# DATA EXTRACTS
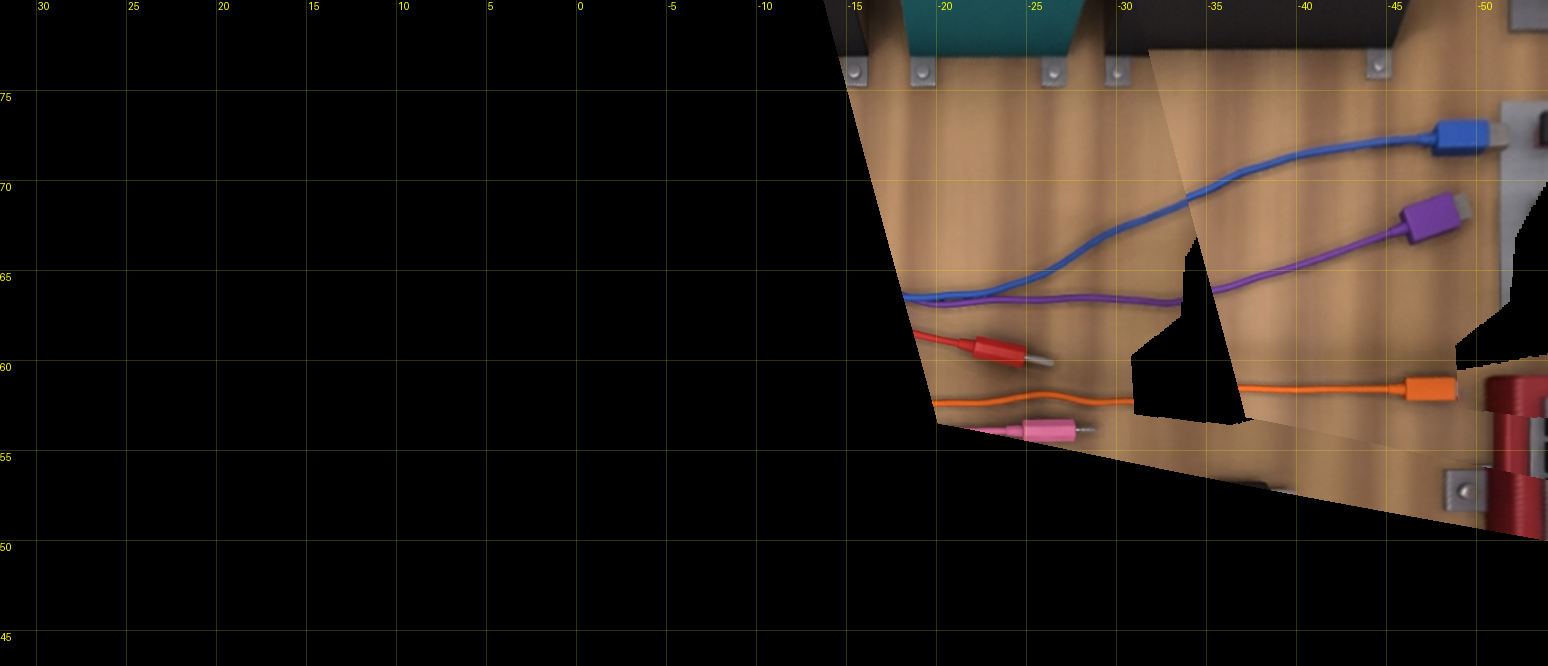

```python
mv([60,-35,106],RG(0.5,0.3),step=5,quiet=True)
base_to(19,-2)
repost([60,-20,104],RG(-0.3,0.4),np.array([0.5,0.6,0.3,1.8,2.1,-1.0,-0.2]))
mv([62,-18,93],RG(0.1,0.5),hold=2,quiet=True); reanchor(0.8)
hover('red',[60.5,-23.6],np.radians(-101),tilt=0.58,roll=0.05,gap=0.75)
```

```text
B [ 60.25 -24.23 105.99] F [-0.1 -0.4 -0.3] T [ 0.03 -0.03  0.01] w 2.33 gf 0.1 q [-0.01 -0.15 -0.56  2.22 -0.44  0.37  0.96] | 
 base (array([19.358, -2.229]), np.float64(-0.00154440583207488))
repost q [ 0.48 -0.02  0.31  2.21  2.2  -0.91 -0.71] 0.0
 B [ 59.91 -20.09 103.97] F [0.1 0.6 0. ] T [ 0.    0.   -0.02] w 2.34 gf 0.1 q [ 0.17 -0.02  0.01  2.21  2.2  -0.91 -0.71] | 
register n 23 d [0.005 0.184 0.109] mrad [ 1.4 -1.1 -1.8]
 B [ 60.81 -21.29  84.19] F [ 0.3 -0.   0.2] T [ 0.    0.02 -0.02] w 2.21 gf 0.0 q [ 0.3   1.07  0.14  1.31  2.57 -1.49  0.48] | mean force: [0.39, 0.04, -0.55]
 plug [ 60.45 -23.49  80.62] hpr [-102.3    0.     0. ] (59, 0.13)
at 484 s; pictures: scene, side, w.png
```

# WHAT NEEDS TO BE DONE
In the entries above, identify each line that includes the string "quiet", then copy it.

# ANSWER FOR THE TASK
mv([60,-35,106],RG(0.5,0.3),step=5,quiet=True)
mv([62,-18,93],RG(0.1,0.5),hold=2,quiet=True); reanchor(0.8)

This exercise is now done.